After quickly searing the scene's visual details into her memory bank, she immediately cast about for a way to report it. "Your job is to get the news out and put anything personal aside," she says. This was before cell phones. Reporters carried rolls of coins to plug into pay phones. The two nearest phones were taken, so she ran across the street into an office building, where she commandeered a phone and reeled off her eyewitness account to her desk.

Her husband, journalist Al Hunt, meanwhile, was on Capitol Hill conducting interviews for The Wall Street Journal and got word that three people had been shot. "Al, to this day, talks about how he stopped breathing for a while until he found out what had happened."

In 1983, Woodruff went to PBS for the first time. Hired as the chief Washington correspondent for The MacNeil/Lehrer NewsHour, she also hosted a documentary series, Frontline with Judy Woodruff. She stayed for ten years before accepting a job at CNN to host Inside Politics and CNN WorldView. She returned to NewsHour in 2006 as a rotating anchor. Eventually she and Gwen Ifill were teamed up on the program, making history as the first two women to coanchor an American network broadcast.

Ifill's death on November 14, 2016, was a blow to Woodruff; Ifill was also a close friend. But she went on air that night and has continued to helm NewsHour alone with her characteristic "precision, calm and grace," says PBS president Paula Kerger. "A trusted voice when trust is so very important."

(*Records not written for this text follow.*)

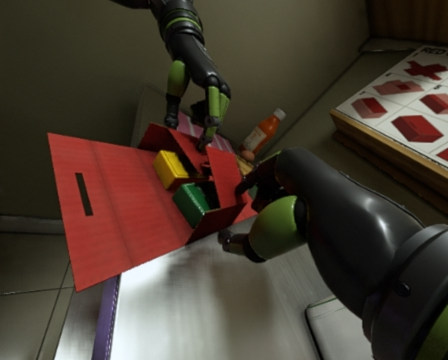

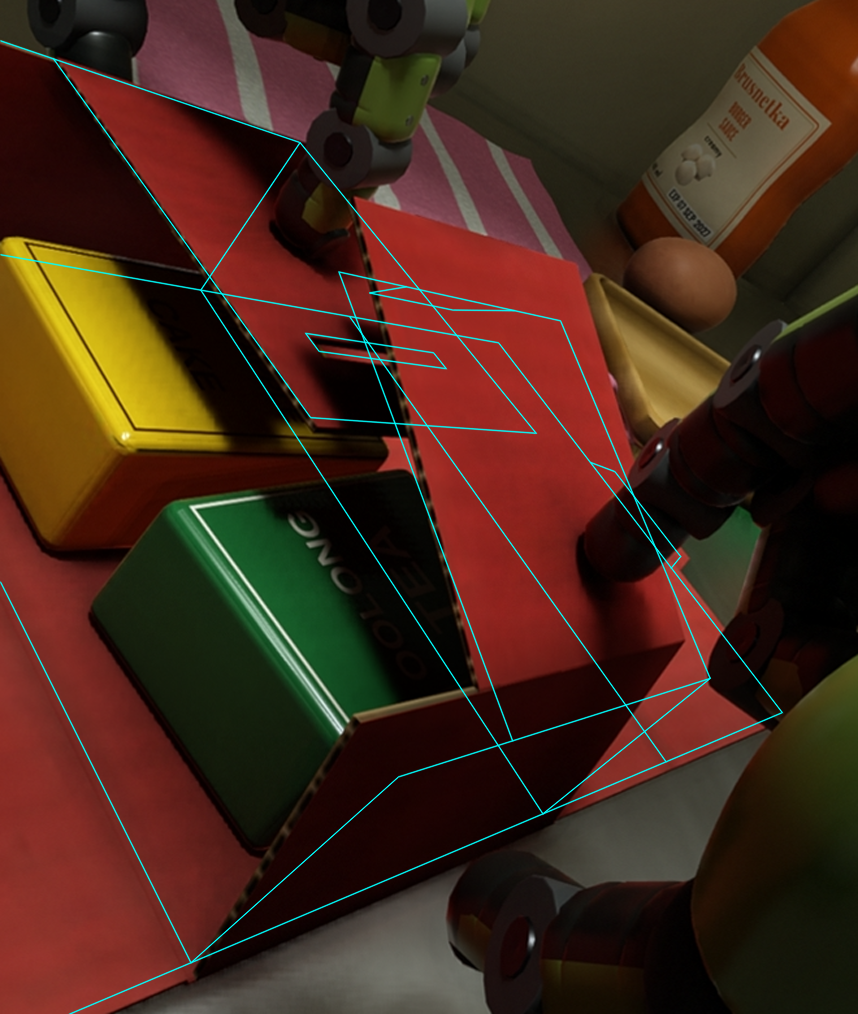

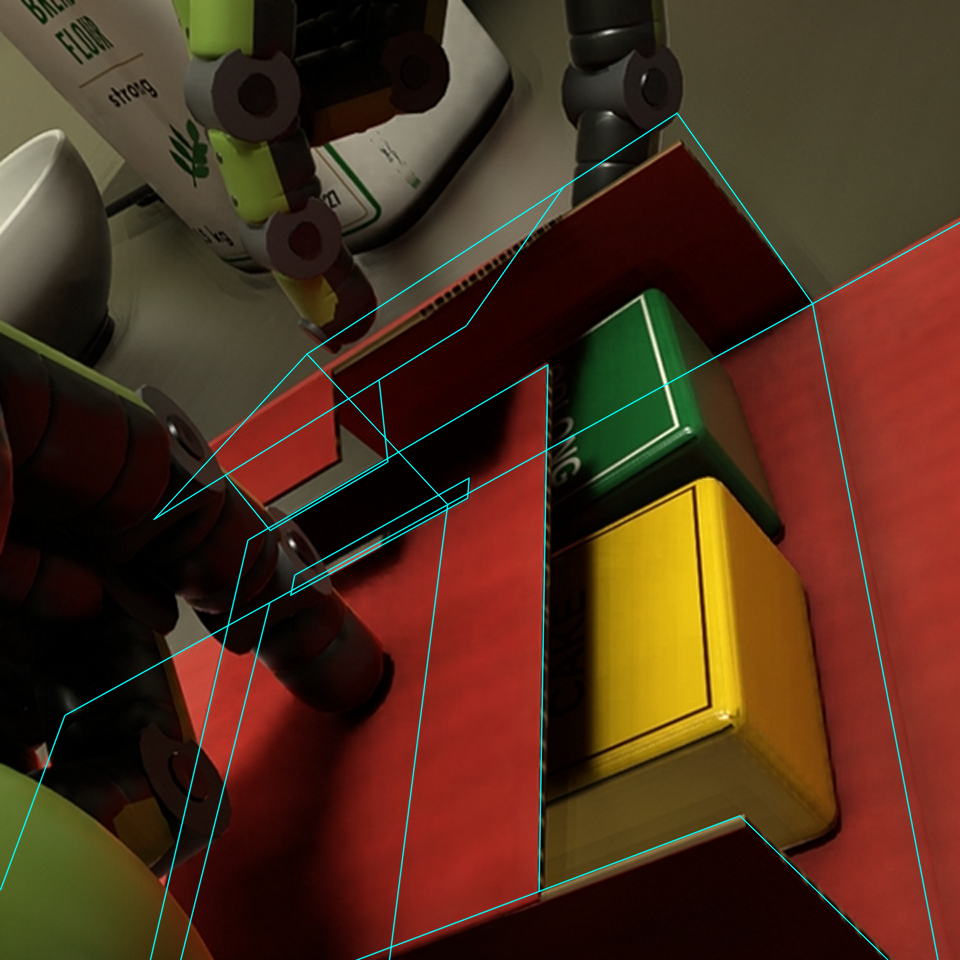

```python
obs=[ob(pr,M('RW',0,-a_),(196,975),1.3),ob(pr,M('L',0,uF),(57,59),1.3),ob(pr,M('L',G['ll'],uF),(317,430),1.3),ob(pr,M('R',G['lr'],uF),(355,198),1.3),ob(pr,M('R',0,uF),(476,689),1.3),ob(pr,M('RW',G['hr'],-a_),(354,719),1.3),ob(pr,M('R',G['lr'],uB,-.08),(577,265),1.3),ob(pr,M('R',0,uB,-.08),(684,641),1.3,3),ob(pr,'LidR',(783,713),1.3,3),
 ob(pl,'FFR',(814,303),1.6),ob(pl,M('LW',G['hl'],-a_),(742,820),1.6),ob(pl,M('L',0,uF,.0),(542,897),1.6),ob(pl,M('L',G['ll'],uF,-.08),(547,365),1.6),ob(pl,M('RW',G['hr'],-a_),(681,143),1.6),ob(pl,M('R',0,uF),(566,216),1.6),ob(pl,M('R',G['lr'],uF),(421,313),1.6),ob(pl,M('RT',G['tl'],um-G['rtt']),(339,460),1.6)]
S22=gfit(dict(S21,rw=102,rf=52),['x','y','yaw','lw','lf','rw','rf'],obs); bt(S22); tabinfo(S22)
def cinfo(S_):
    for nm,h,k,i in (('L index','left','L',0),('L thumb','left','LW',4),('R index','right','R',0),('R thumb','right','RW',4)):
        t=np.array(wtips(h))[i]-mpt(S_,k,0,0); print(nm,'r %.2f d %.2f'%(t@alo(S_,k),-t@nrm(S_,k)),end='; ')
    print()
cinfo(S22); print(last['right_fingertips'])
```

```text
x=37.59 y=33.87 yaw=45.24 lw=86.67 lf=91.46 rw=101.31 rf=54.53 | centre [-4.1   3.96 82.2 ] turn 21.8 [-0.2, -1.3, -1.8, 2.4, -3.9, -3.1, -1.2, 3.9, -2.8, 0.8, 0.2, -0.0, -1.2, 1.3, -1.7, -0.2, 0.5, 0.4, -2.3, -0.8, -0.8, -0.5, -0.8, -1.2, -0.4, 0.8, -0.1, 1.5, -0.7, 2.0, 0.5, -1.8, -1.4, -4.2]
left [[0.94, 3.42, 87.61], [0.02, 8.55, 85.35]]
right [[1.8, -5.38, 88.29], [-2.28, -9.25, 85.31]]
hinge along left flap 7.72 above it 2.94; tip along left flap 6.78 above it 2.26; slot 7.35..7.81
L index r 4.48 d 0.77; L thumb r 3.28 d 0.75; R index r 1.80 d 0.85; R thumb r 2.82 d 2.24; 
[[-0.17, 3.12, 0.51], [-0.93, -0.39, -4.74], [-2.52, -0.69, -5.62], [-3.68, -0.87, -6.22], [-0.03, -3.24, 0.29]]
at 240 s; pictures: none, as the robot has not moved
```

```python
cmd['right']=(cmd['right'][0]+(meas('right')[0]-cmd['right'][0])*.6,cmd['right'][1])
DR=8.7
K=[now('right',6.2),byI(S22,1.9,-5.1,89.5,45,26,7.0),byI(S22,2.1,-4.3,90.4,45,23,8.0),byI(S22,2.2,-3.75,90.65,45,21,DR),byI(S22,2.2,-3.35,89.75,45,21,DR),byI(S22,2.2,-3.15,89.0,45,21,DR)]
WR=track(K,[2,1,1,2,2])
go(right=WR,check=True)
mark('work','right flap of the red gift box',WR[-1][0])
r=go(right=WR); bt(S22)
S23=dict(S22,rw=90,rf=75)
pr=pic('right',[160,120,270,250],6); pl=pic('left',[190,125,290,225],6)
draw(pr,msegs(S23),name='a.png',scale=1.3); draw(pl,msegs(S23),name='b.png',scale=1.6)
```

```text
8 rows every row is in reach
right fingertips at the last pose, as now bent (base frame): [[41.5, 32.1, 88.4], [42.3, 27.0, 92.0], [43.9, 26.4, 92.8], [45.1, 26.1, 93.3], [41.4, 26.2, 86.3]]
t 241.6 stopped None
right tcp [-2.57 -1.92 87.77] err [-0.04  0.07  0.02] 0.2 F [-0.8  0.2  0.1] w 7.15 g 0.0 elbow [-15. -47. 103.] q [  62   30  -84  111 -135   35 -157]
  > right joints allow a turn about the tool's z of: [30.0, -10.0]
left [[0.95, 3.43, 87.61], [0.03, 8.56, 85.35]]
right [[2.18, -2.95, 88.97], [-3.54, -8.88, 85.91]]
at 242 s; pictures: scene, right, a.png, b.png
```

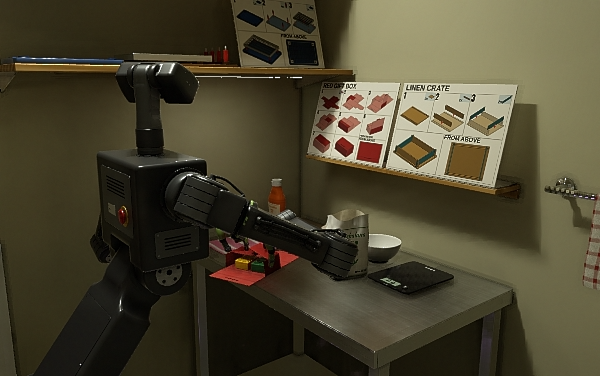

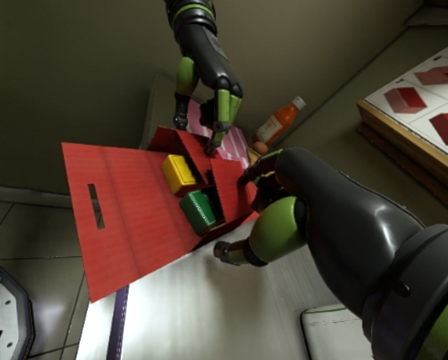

The recent years — starting with the Trump administration — have been like no other period in her career. "It's not been a quiet time in Washington or in the country or in the world," she says, citing the pandemic, George Floyd's murder and the social justice protests. Thankfully, she adds, "I've had this amazing group of people I work with every day."

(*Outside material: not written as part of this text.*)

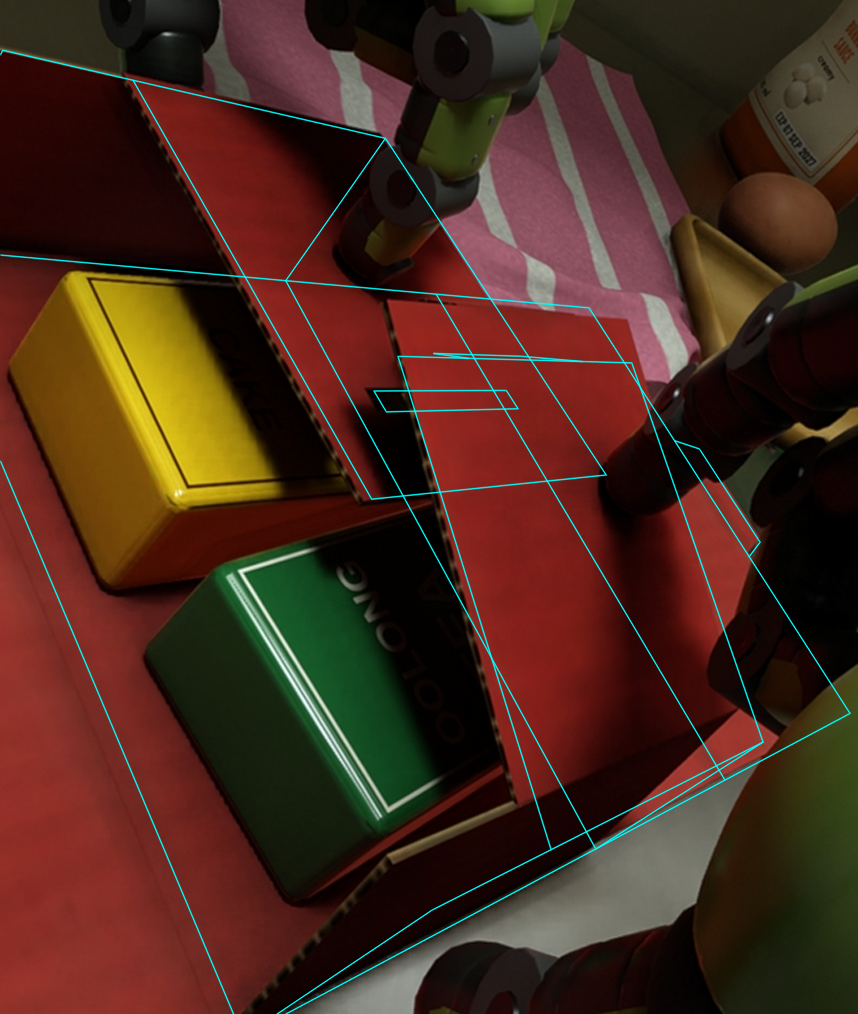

Early in the pandemic, her team set her up in a home studio, rigging her library with lights, black drapes, fifteen computers, monitors, the works. "I'm sure it was disruptive," Just says, "but she never once complained about it." Woodruff anchored NewsHour there for more than a year — as always, airing all sides, no matter the affiliation.

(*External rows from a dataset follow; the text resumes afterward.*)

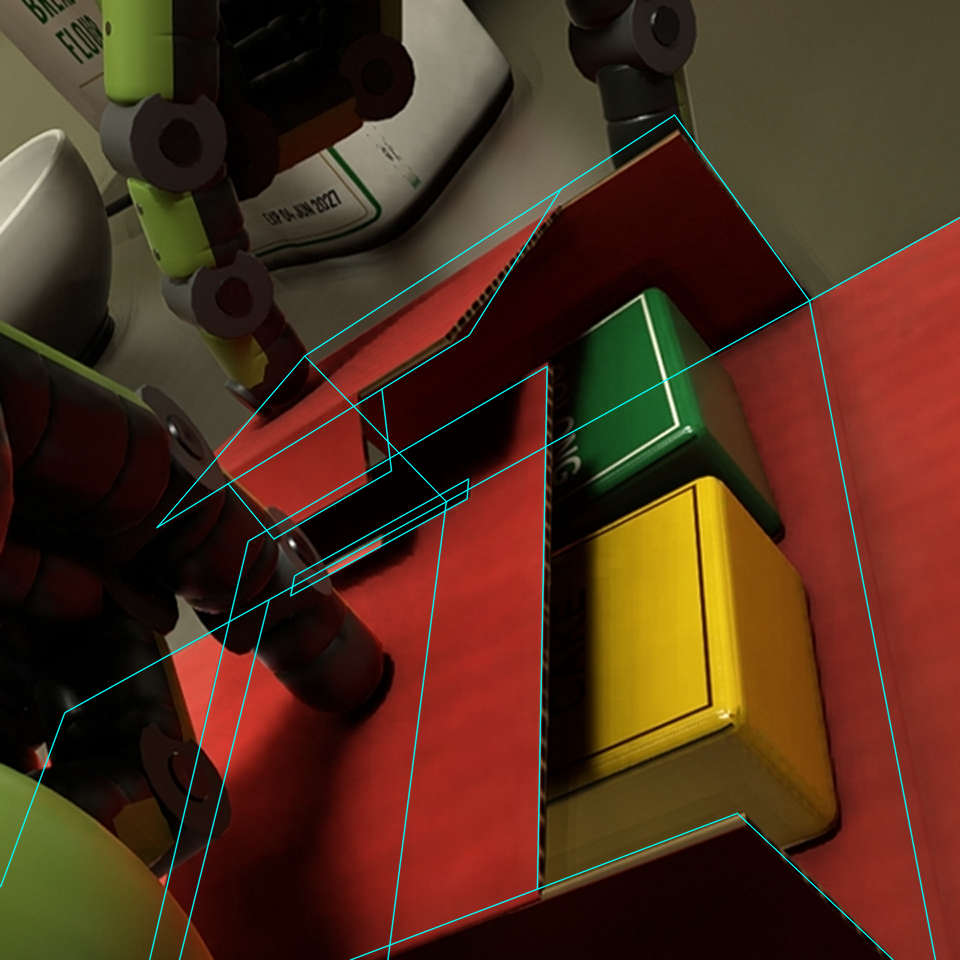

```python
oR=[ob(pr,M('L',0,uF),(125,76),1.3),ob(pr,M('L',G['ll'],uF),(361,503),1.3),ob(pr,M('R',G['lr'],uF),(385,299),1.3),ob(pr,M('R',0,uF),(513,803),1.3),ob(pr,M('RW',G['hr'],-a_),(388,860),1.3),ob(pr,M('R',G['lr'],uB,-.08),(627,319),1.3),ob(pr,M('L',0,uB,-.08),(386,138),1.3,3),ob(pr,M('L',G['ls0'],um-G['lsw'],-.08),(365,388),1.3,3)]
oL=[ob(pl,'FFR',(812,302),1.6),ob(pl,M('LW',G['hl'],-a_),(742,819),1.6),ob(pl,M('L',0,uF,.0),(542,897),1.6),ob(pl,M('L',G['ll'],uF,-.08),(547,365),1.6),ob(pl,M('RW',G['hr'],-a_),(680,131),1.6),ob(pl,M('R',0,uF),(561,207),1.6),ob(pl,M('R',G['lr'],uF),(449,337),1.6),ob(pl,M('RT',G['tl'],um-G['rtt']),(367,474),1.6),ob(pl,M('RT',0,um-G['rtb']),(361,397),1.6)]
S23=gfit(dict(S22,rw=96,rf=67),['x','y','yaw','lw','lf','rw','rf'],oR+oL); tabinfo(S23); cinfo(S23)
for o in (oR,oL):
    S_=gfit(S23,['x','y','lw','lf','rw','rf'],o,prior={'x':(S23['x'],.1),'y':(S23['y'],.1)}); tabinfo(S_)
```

One day she's pressing U.S. Representative Nicole Malliotakis (R-NY) to explain her vote not to censure Paul Gosar (R-AZ) for posting an anime of himself killing their Democratic colleague Alexandria Ocasio-Cortez. Then she's drawing the ire of Democrats, as when House Speaker Nancy Pelosi took umbrage at Woodruff's question concerning Republican criticisms of Democrats over a Covid aid stalemate. Pelosi snapped, calling Woodruff an advocate
for the GOP.

Woodruff, unfazed, responded, "I'm playing devil's advocate here and asking you for your position," employing the same measured, congenial tone she has maintained throughout her career.

At this point, Woodruff is an authority on the cyclical nature of political reporting. "There are times when I feel, 'Gee, we've been through this debt ceiling fight before....'" Yet she never feels indifferent. "The curiosity never ends," she says. "It's my job to keep asking questions — and I love doing it."